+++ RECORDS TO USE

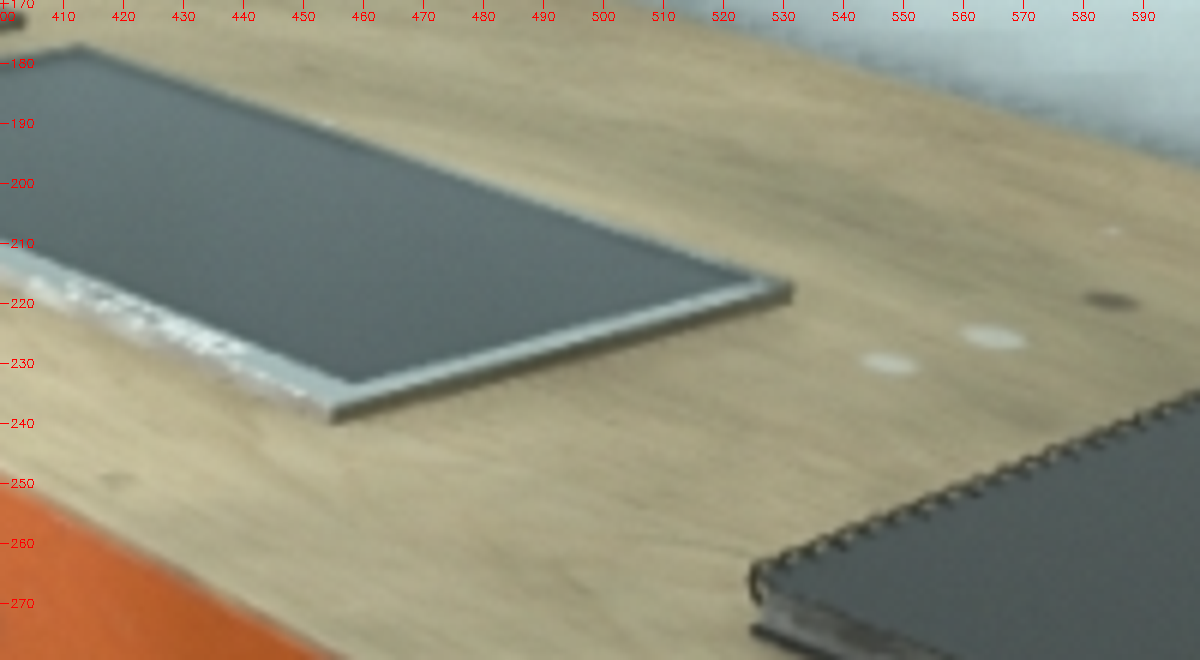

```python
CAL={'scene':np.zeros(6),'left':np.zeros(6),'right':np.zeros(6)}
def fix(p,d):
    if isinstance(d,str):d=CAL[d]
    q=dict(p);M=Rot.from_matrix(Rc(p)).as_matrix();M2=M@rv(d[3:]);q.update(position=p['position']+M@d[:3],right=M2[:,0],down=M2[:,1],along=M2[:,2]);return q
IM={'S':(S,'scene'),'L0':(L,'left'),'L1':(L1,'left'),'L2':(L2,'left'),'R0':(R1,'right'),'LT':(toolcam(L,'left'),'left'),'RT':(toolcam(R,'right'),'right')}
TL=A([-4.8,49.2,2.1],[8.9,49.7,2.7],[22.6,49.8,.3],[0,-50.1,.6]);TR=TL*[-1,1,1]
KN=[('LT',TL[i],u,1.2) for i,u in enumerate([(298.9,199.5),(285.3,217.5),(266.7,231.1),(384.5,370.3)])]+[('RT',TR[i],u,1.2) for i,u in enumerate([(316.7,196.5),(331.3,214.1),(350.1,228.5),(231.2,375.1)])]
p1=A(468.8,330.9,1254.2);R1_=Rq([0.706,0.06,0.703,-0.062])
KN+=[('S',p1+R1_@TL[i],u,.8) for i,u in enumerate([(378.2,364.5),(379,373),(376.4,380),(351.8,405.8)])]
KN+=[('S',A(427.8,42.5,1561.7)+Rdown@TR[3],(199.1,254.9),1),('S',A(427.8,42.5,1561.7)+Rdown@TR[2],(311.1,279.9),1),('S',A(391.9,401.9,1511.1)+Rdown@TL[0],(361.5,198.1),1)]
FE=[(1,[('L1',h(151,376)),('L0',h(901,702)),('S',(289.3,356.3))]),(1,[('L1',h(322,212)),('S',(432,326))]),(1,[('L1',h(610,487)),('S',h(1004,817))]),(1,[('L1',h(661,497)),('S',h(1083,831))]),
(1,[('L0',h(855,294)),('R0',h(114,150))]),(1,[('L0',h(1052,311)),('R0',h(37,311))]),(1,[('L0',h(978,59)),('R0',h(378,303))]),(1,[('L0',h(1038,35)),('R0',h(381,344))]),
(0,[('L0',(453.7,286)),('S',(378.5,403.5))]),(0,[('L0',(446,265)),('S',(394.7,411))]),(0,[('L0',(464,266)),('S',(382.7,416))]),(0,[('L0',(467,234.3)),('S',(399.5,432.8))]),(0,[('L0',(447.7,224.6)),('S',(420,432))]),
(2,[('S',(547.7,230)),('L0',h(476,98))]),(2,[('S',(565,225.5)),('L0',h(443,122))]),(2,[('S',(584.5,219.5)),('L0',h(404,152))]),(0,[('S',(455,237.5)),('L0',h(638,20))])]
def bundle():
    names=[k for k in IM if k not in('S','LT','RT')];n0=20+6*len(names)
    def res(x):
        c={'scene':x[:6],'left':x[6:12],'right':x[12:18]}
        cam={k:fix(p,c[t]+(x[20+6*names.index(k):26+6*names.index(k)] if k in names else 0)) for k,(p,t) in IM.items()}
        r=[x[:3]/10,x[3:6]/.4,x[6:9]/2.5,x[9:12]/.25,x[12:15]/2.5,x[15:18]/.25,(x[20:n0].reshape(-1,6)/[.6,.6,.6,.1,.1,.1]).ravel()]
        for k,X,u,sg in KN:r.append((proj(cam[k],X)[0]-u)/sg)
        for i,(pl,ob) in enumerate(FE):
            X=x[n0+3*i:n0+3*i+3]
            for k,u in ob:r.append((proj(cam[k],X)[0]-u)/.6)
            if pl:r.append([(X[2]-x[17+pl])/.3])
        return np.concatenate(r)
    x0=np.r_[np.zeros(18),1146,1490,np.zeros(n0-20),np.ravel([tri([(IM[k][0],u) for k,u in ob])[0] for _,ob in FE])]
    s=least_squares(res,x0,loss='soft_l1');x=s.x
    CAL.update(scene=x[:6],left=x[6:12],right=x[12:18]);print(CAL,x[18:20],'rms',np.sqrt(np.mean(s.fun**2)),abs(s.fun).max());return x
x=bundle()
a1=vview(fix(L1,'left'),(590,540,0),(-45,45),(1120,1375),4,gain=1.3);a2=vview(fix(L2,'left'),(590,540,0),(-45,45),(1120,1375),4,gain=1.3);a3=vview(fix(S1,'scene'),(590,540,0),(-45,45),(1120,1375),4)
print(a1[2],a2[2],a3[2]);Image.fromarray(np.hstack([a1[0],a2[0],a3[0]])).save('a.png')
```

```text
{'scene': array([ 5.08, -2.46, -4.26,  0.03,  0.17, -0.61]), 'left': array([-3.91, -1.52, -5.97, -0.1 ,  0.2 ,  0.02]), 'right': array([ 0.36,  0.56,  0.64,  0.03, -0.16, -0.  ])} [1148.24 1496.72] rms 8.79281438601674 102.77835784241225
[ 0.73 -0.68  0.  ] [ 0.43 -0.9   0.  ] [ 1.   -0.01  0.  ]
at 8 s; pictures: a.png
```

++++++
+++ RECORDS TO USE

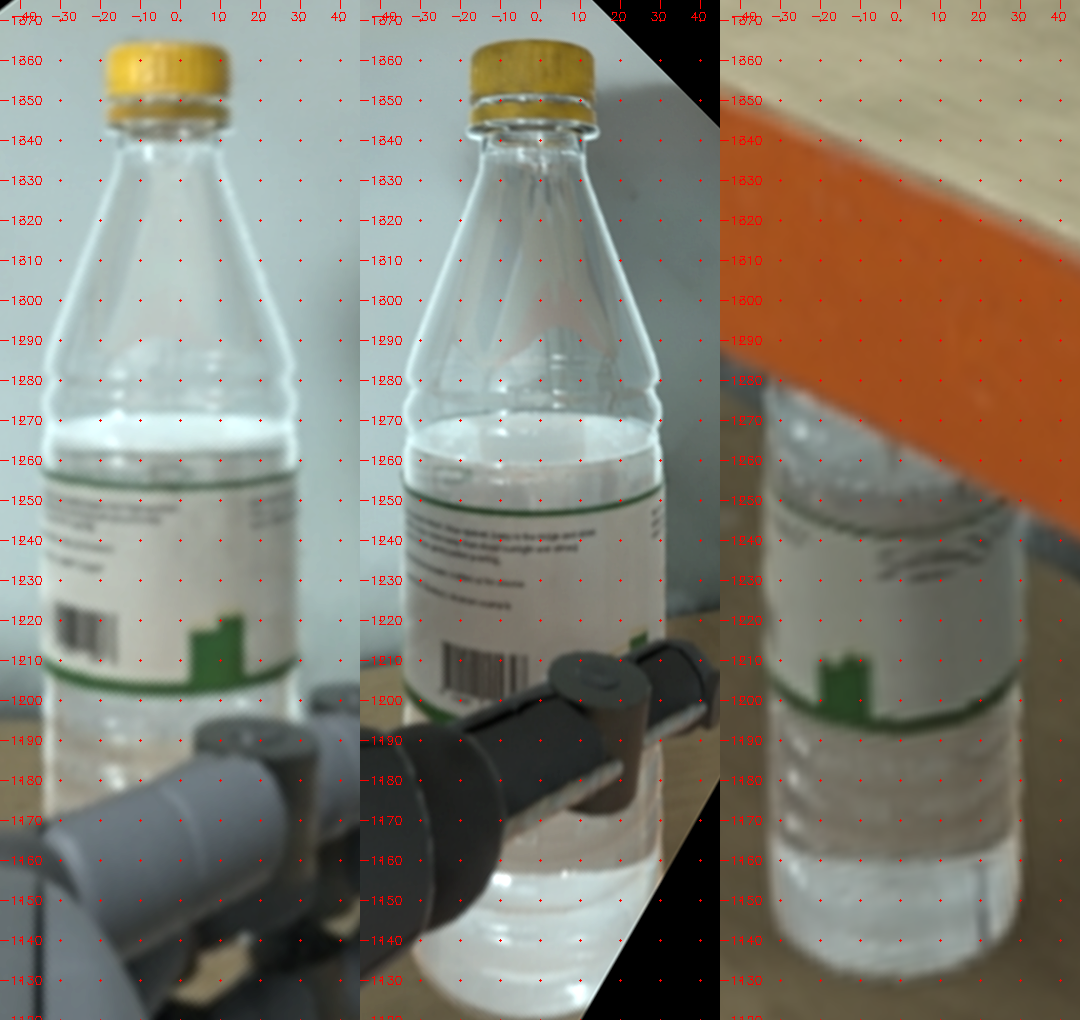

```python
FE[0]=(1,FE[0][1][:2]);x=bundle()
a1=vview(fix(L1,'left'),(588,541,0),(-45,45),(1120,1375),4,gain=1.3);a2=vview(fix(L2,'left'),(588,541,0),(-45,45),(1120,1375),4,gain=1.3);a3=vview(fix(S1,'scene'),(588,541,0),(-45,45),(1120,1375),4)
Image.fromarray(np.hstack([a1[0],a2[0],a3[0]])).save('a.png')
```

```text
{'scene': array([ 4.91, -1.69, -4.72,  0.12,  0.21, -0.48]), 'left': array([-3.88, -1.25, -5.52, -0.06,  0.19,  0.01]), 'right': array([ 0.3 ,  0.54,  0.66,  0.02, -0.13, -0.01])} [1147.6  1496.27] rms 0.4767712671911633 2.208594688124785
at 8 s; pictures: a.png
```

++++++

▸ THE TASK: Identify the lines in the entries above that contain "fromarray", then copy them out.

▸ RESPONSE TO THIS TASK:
print(a1[2],a2[2],a3[2]);Image.fromarray(np.hstack([a1[0],a2[0],a3[0]])).save('a.png')
Image.fromarray(np.hstack([a1[0],a2[0],a3[0]])).save('a.png')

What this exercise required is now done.